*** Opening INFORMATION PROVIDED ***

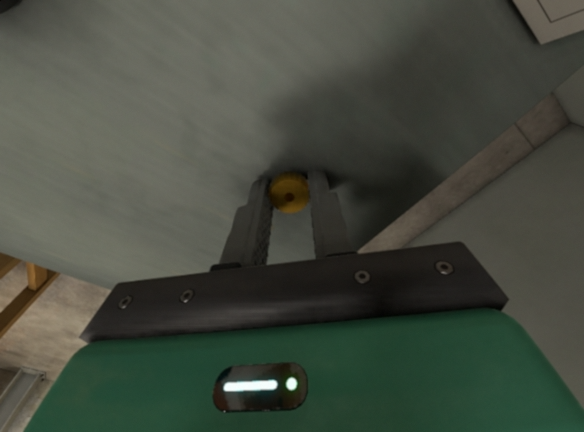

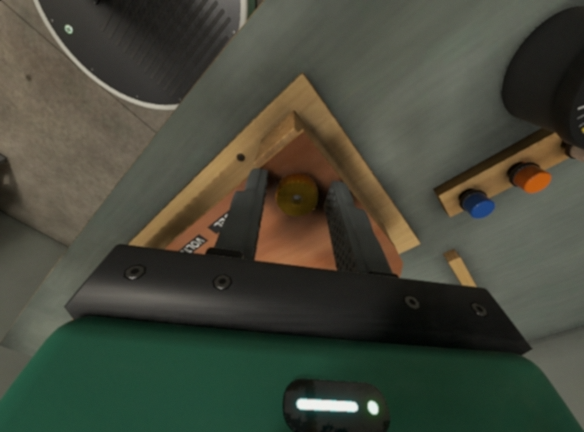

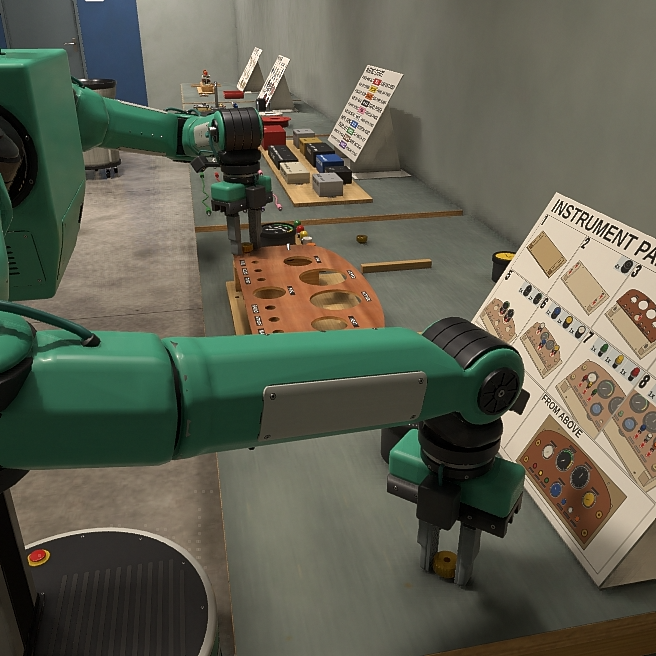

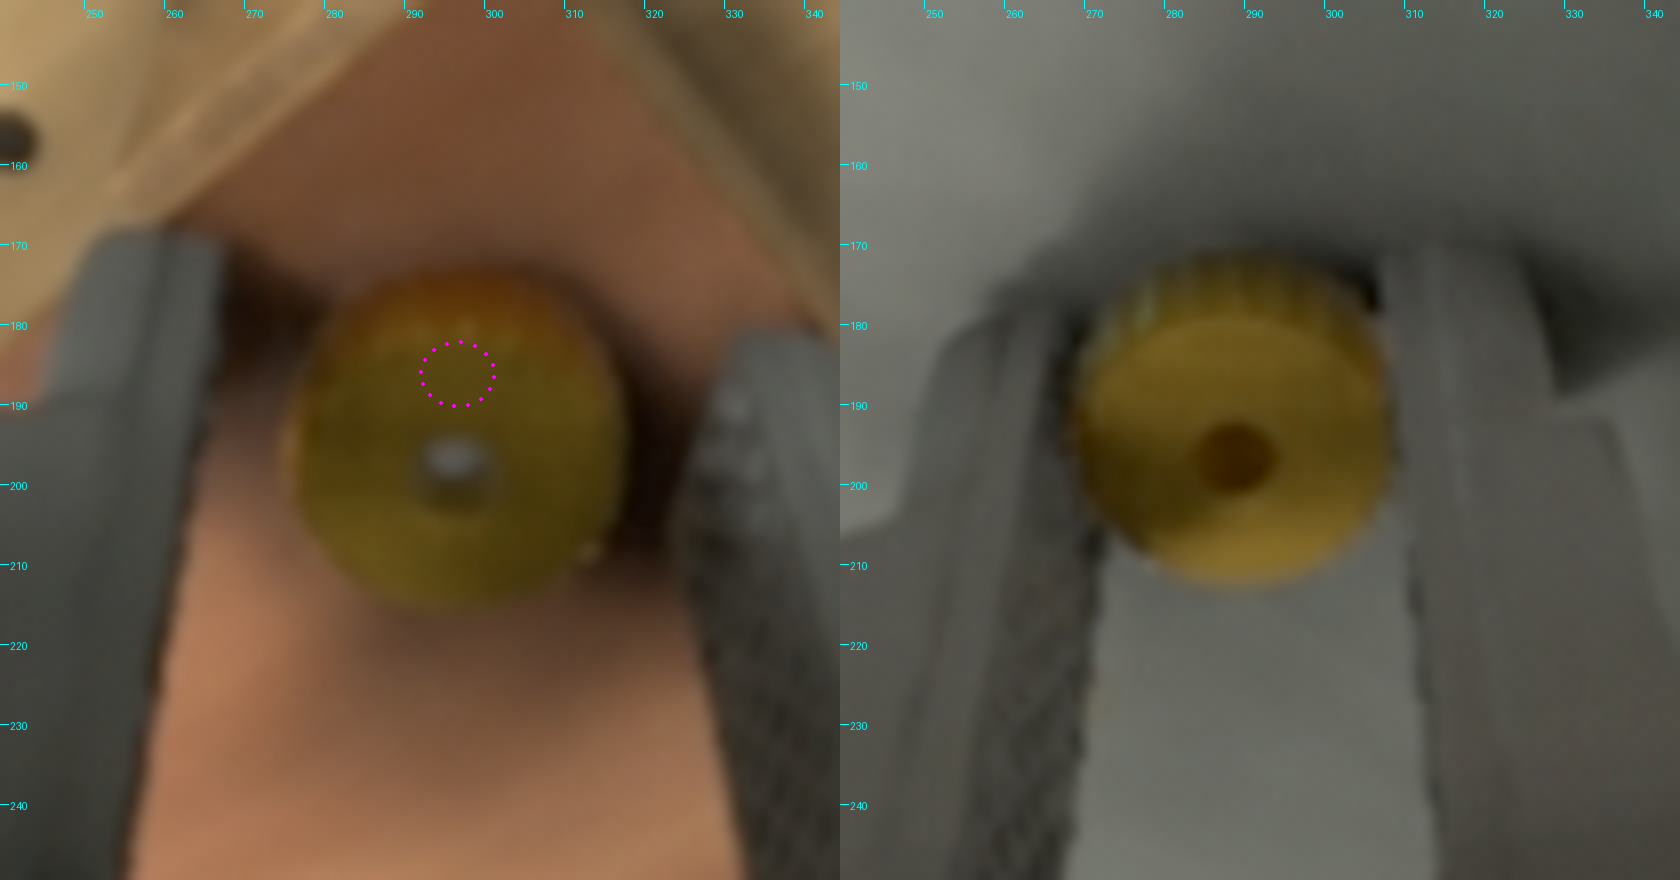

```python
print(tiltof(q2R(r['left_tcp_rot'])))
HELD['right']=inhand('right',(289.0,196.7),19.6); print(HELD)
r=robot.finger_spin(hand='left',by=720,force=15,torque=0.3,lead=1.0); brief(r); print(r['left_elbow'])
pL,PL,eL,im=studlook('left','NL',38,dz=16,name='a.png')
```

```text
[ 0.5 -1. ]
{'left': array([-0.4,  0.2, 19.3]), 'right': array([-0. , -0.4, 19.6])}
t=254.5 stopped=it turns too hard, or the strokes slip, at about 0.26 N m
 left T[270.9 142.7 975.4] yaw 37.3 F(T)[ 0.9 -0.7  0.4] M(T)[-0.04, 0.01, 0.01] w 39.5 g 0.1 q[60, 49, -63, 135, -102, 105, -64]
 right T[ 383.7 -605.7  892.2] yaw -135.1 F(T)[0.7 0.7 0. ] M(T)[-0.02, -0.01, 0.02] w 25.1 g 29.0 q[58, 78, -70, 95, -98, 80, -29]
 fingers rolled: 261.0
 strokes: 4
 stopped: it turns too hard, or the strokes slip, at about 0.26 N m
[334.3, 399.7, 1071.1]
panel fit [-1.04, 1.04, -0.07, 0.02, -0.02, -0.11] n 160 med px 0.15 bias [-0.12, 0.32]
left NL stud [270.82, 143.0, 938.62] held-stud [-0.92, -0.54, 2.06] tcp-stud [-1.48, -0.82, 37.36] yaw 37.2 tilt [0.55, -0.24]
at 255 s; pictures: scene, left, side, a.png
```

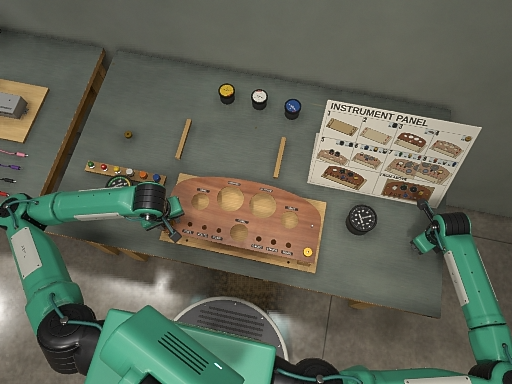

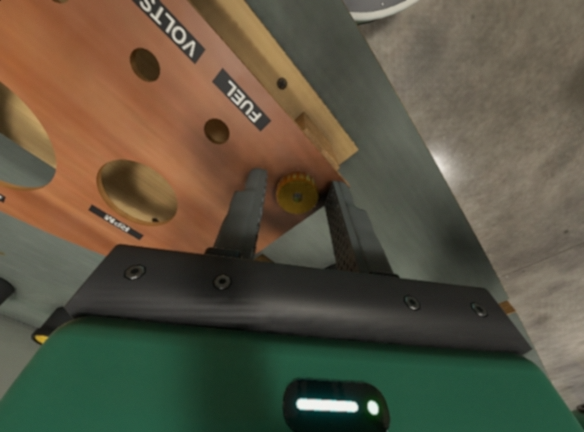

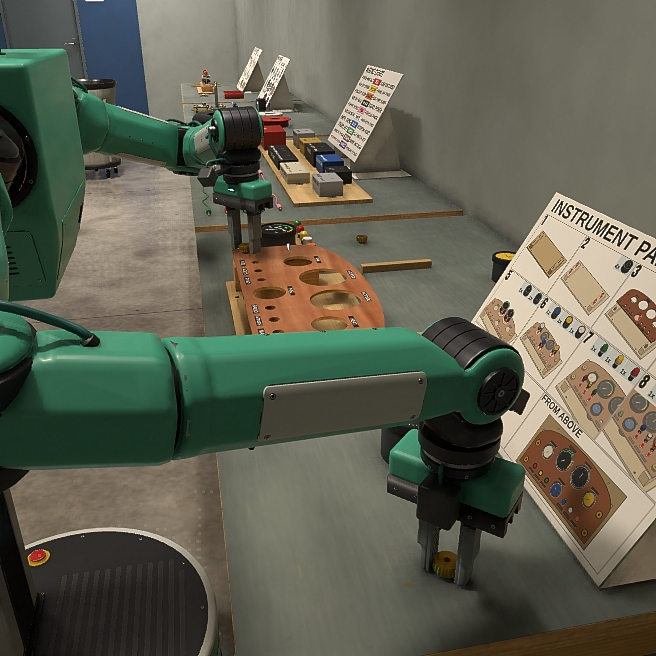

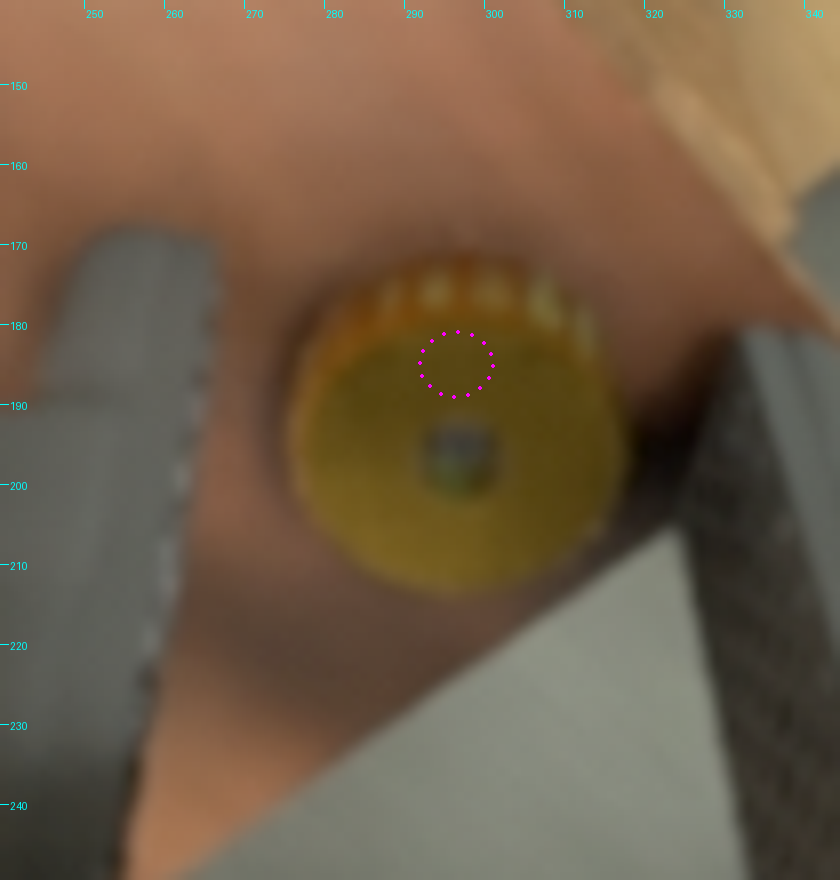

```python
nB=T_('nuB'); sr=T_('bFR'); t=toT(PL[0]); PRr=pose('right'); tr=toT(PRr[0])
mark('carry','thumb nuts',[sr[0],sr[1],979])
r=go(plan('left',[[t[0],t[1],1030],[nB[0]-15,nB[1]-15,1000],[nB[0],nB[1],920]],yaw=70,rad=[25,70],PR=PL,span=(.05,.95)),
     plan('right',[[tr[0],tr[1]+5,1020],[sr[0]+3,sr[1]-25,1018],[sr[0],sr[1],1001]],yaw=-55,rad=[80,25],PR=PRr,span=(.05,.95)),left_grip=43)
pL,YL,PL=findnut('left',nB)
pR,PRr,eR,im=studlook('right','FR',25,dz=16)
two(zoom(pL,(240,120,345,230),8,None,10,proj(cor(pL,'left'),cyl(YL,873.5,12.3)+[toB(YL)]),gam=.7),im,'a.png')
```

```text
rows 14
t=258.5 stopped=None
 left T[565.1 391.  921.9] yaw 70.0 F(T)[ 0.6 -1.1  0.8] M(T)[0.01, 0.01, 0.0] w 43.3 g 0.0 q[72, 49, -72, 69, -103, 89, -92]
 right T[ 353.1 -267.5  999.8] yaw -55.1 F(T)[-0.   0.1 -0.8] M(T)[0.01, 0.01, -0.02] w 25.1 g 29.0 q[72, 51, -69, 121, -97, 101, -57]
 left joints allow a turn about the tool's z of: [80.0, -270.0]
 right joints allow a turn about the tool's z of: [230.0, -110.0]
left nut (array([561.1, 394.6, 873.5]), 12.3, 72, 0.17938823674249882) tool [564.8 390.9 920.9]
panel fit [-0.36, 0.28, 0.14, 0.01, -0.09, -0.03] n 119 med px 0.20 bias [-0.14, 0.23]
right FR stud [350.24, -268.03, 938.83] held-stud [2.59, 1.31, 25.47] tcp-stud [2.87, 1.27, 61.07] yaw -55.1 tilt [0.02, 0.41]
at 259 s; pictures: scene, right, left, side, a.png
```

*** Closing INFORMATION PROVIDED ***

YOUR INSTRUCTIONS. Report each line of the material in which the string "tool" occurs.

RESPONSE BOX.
 left joints allow a turn about the tool's z of: [80.0, -270.0]
 right joints allow a turn about the tool's z of: [230.0, -110.0]
left nut (array([561.1, 394.6, 873.5]), 12.3, 72, 0.17938823674249882) tool [564.8 390.9 920.9]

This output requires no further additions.